A new project is giving people a snapshot of what it’s like to be homeless in Regina.
Eight people who are either homeless or are struggling to find affordable housing were given cameras and told to capture their reality.
“There’s a lot of people struggling right now, I’m only one of them,” said Raymond Pewean, one of the participants who has been homeless for years.
Pewean said every day is a struggle.
“Well you got to find food, you got to find a place a stay at night. Otherwise you sleep outside. It’s kinda hard, but I’m still getting by,” he said.
Carmichael Outreach and Common Wheal Community Arts were inspired to start the photography project after a similar one started in Vancouver.
“It’s a project we feel is really important and needed so that people can really see, not just hear, but see what people experience as far as a lack of affordable housing,” said Gerry Ruecker, the southern artistic director for Common Wheal Community Arts.

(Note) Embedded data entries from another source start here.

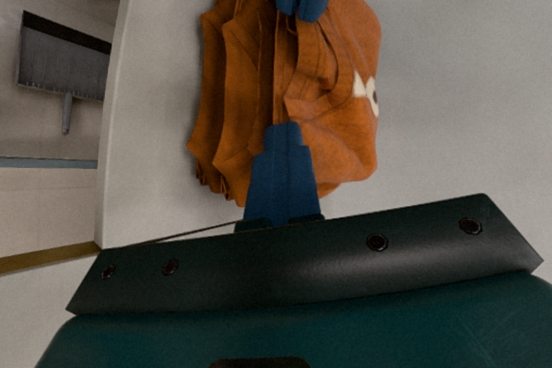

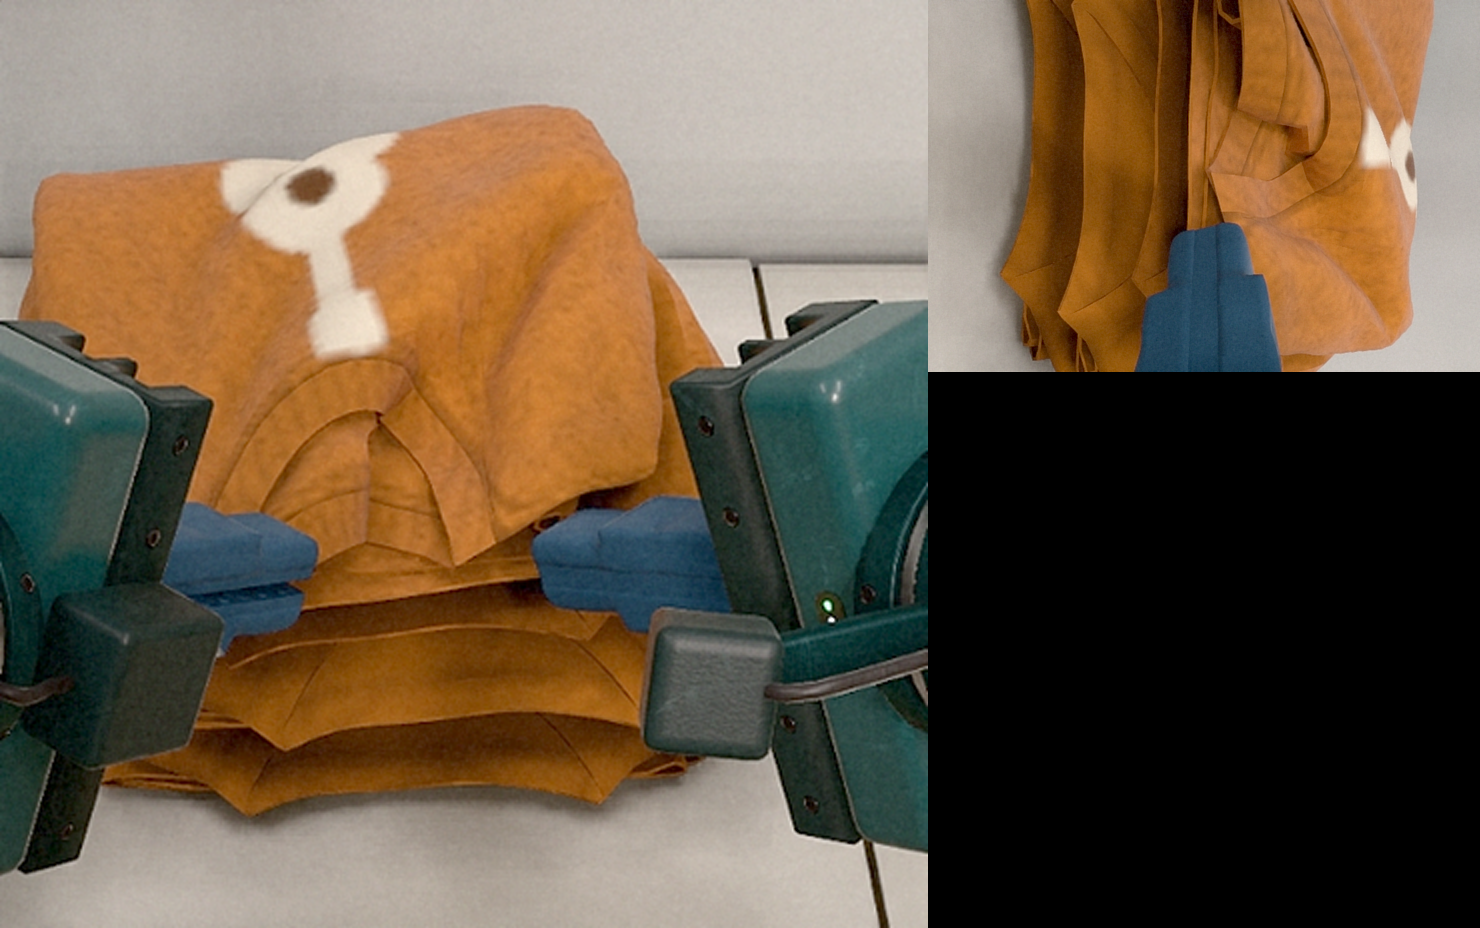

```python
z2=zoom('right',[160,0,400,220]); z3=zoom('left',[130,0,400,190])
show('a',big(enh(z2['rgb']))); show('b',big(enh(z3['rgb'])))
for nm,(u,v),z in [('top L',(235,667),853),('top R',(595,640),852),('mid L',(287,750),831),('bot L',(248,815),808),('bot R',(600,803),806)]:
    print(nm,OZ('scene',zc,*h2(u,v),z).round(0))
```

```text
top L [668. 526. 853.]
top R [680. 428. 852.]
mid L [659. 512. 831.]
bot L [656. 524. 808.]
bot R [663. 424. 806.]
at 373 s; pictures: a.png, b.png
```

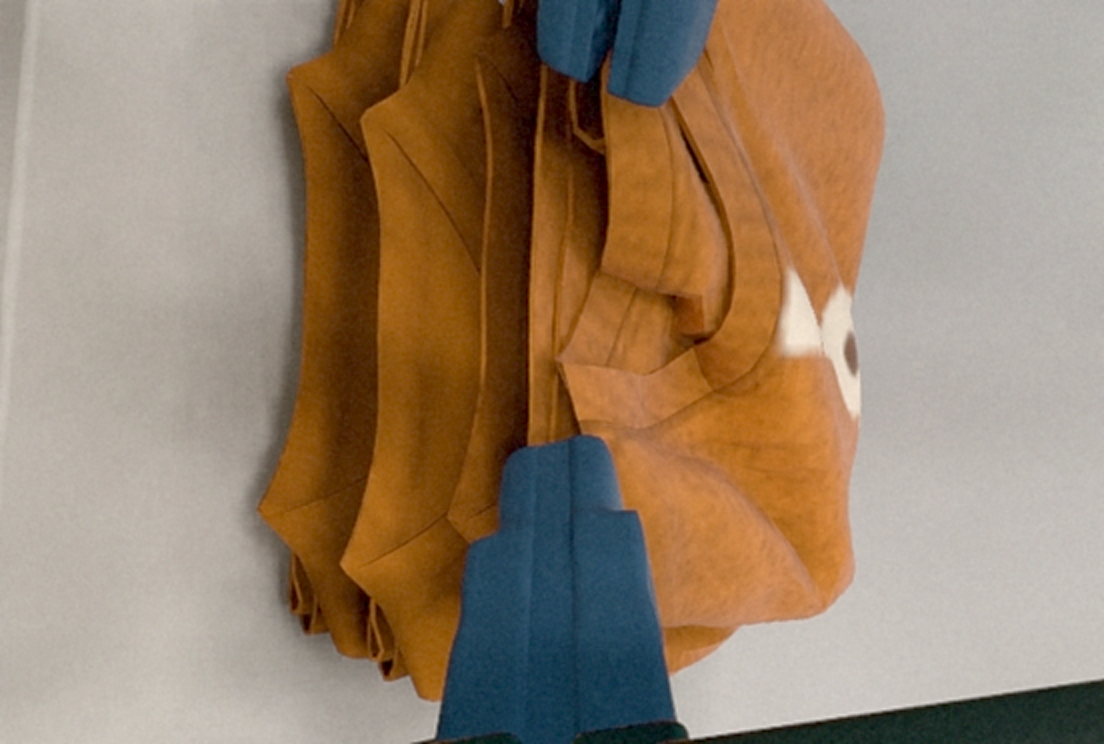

Tyler Gray, from Carmichael Outreach, said he wants people in Regina to understand what being homeless is like.
“There’s people in our community that, literally, their entire experience is surviving one day to the next. Maybe just get us to a place where we don’t take for granted the things that we have and also are awakened to fight for those same opportunities for everyone in our community,” he said. “I think a keyhole view into what homelessness and poverty looks like.”
Pewean wants to remind people with his photographs that there are people struggling every day in the city.
“They know how life is down here for homeless people. I want to take a few pictures, that’s all, and show the world that’s all,” he said. “It’s supposed to be of my kind of life, and I’ve got a bad life.”
The City of Regina has offered a grant to cover materials, artist fees and food for the classes.
The photographs will be on display at an exhibition in December.